Sunday, November 29, 2009

Cheap Content on the Fly

I recently read an article in the latest issue of Wired that was predictive of the direction online content production and distribution is heading. It was called "A fiendishly clever startup knows what we are Googling - then churns out thousands of cheap videos and articles to meet our every whim and wish: The Answer Factory" The title pretty much sums up the article: a media company is using algorithms to identify what people are searching for, then determines the profitablity for that query and ultimately bids out production work to freelancers, fact checkers, editors and bloggers to produce the content and publish it to their distribution platform.

What's interesting about this method is that its all predicated upon the long tail theory (coincidentally first mentioned by Wired EIC Chris Anderson). Because they filter all queries through a LTV process whereby they determine the profitability of each query based on competition and search volume most of their content relies on long tail search queries, such as Where Can I Donate a Car in Dallas?, How To Make a Breakfast Nook Out Of A Church Pew, or How To Draw A Greek Helmet? Once they determine the topic they bid it out to freelancers who could make up to $20 per video clip or $15 per article. Apparently the emphasis here isn't to provide high-quality content but to develop answers to questions people have and make money from it. It's the answer to Google. And so far it has done what its supposed to do: provide answers to some of the most common questions people have as soon as they have it. The quality of content is not a top priority either. Clearly there are some competitors to Demand Media who place a high value on quality, but for now the key to this model is to create the right content, have it appear at the right time and make money off of it.

So whats in it for content producers? No idea. $20 bucks per video probably doesn't even pay for the gas these videographers pay to drive from location to location, but in this economy I guess its better than nothing. And on top of that Demand has some aggressive goals -- upwards of 1,000,000 videos produced per month. Demands CEO (of former Myspace fame) Richard Rosenblatt's strategy has apparently been working. Not only is Demand projected to bring in $200 million in revenue this year (source Wired.com), but his aggressive production of video content has him enlisted as an informal consultant/partner to Google, where Demand already provides over 17,000 videos to Youtube (more than twice the content of CBS, AP, Al Jazeera, UMG and a few others combined).

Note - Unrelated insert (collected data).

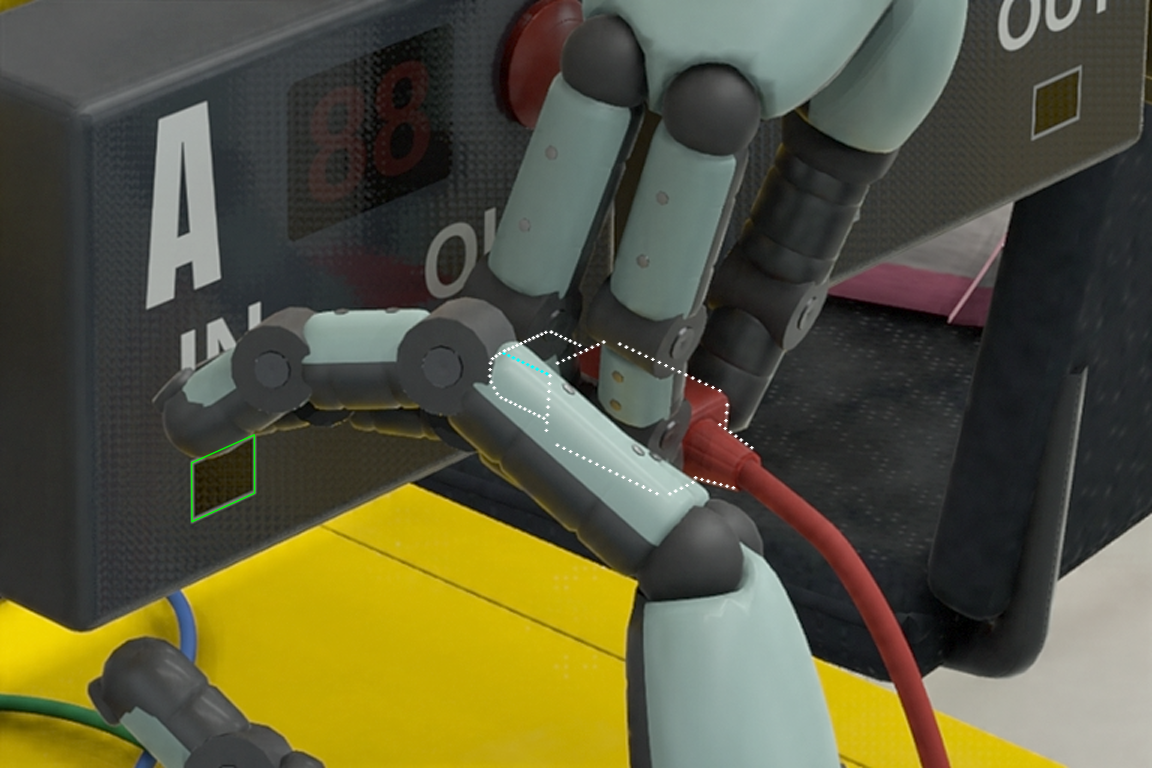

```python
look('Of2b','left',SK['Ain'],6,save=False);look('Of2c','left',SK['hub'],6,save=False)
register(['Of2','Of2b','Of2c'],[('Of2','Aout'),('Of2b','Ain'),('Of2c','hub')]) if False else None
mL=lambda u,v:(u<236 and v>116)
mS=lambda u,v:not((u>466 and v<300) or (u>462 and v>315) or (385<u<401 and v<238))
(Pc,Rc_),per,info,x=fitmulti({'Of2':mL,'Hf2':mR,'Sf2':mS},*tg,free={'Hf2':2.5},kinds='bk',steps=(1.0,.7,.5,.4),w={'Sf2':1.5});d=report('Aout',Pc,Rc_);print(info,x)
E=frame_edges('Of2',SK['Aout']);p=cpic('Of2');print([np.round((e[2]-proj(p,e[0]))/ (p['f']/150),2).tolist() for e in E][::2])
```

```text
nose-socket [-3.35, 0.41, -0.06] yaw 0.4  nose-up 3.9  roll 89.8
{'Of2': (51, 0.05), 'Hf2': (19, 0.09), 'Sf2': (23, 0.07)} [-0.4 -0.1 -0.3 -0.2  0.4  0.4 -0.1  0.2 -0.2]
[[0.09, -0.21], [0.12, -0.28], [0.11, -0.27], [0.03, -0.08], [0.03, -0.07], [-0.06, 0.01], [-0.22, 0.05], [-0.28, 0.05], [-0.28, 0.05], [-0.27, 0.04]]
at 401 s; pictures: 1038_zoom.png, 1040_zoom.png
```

Rosenblatt has already been compared to Henry Ford for the digital era in terms of his video production efficiency, but more interesting to me is the tolerance of online viewers to accept low grade content. Clearly there is a behavior here that is different from traditional video consumption on TV and in theaters, where you can have poor content, but high quality. Online it seams the priority is reversed where content outweighs production value.

RELATED (in same issue of Wired): Ray Tintori DIY music videos for MGMT. New director getting praise from none other than Spike Jonze who's familiar with this method of content production - see Video Days (props to the version of Passing Me By by Pharcyde).

UPDATE: just after posting this article I came across this article from the NY Times about the fall and rise of media called The Fall and Rise of Media. In it is a reference to Demand Media: "Where do all the burgeoning pixels come from? Everywhere, and cheap at that. An outfit called Demand Media now tests headlines for reader salience and cranks out thousands of articles and videos daily that it pays about $20 apiece for."
Defnitely keep an eye on this company and trend...cheap content churned out fast based on real-time search query data from Google and other leading engines.